If you think that the year 2000 is entrenched in total cultural passivity, you are mistaken. "Beaches & Canyons" is the vintage of modernism. Almost the entire contemporary noise movement has something to say.
Black Dice masterfully blend free collage, glitch, kraut, and noise. They may seem as cacophonic as Lightning Bolt, but in reality, there is a mannerism and order known only to them. "Creature," "Snarly Yo," and the entire "Beaches & Canyons" are the greatest examples... throwing Eno into the magma of Throbbing Gristle... something similar surely emerges.
It is the most challenging work of the latest phase, where you must concentrate solely on the aesthetics of sound. They leave little room for reflective pauses.

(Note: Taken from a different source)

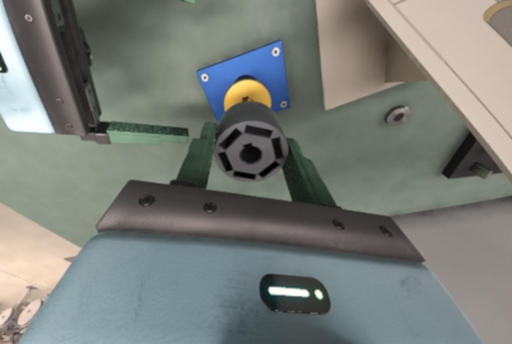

They are android dances for machines.
Mixing Hawaii in glitch is not easy, as in "Scavenger," or the raga tones of "Drool" obsessively looped.

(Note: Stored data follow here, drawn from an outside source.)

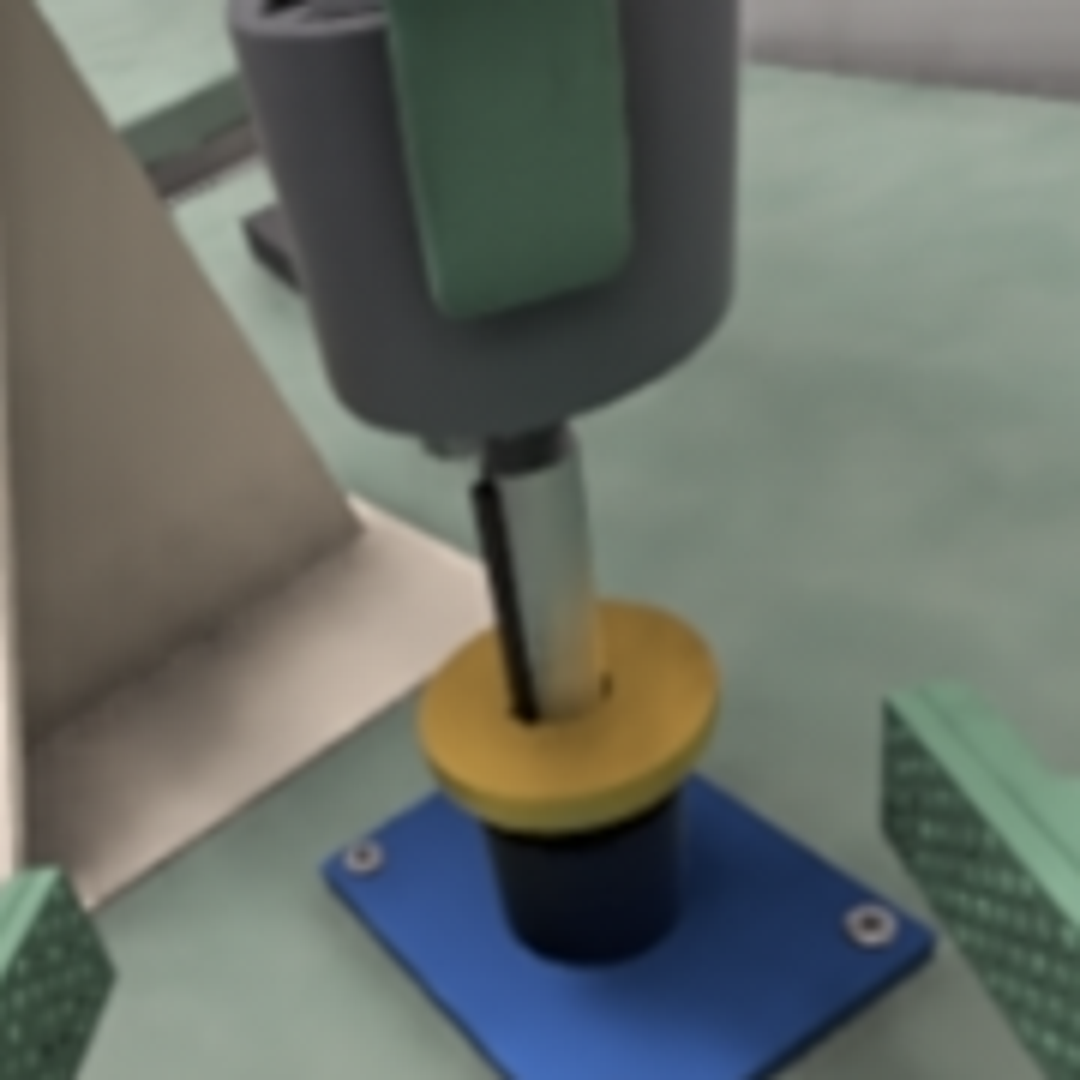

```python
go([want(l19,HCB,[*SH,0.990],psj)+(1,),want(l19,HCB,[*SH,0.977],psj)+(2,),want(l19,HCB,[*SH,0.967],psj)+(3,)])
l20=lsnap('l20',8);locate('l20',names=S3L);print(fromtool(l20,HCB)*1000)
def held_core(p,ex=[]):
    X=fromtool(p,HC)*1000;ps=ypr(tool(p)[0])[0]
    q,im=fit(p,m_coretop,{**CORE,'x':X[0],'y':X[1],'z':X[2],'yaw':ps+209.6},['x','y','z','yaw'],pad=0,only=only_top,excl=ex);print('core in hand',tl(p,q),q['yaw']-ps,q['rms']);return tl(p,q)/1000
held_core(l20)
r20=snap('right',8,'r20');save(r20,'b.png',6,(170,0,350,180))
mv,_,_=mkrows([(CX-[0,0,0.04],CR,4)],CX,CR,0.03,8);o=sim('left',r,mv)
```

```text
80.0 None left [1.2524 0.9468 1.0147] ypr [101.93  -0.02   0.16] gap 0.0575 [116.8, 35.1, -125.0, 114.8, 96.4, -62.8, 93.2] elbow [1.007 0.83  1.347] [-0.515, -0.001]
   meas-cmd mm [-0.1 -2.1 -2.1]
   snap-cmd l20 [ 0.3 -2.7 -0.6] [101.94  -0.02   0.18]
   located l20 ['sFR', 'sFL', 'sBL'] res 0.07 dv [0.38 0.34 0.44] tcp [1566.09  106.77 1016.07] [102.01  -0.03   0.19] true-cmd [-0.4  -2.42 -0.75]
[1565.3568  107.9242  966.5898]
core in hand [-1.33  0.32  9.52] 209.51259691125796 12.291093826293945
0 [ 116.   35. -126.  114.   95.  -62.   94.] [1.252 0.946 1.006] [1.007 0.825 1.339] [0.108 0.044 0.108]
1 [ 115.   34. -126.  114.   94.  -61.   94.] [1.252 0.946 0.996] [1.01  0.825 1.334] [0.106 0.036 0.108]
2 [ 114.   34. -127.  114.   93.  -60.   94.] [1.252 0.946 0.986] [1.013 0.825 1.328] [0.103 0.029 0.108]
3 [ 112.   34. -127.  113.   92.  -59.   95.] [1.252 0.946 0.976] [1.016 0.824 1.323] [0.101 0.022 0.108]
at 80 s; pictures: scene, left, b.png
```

Throughout the work, oppression grows alongside curiosity. The multi-ethnic "Toka Toka" is the music of fauna, forest, and savanna. "Gore" crushes the Swans of "Cop" in an electronic spiral (and it takes some doing). Sonic sadomasochism in "Kokomo," where we find the continuation of the concept in "Broken Ear Record." "Roll Up" is the most bouncing watercolor, but only in terms of rhythm, because stasis is the dominant element within their production.
The cyber nightmare of "Bananas" is softened by the minimal finale, while the neurosis of "Manoman" concludes the album. Inevitably, one loves the feeling of being trapped in the repeat of the most abstract samples.
One becomes a slave to this imaginary sonic circus.